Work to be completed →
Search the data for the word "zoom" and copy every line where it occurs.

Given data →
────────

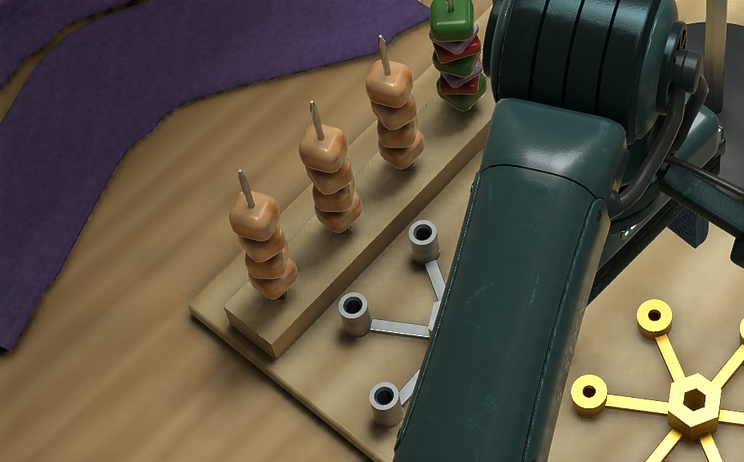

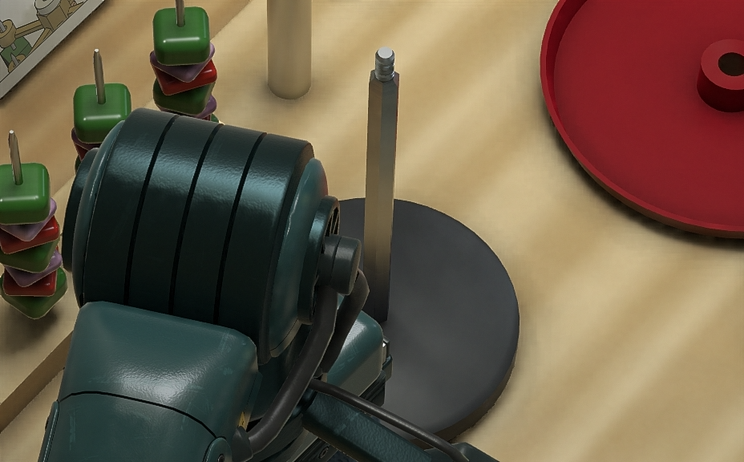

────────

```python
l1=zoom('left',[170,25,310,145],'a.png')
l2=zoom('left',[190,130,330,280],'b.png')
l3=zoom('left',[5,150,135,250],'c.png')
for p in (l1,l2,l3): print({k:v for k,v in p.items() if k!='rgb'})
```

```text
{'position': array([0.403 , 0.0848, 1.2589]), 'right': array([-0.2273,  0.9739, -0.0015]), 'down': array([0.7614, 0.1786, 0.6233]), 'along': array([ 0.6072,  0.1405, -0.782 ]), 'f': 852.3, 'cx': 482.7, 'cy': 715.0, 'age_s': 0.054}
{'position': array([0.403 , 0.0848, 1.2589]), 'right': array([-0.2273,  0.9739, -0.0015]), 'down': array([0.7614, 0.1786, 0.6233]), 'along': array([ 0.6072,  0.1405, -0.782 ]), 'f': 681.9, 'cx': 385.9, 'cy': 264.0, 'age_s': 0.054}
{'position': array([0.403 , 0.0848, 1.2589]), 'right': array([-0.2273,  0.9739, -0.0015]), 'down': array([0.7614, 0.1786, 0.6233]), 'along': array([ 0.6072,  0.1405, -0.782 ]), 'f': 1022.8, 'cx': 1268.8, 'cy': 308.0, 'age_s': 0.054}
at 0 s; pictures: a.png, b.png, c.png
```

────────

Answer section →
l1=zoom('left',[170,25,310,145],'a.png')
l2=zoom('left',[190,130,330,280],'b.png')
l3=zoom('left',[5,150,135,250],'c.png')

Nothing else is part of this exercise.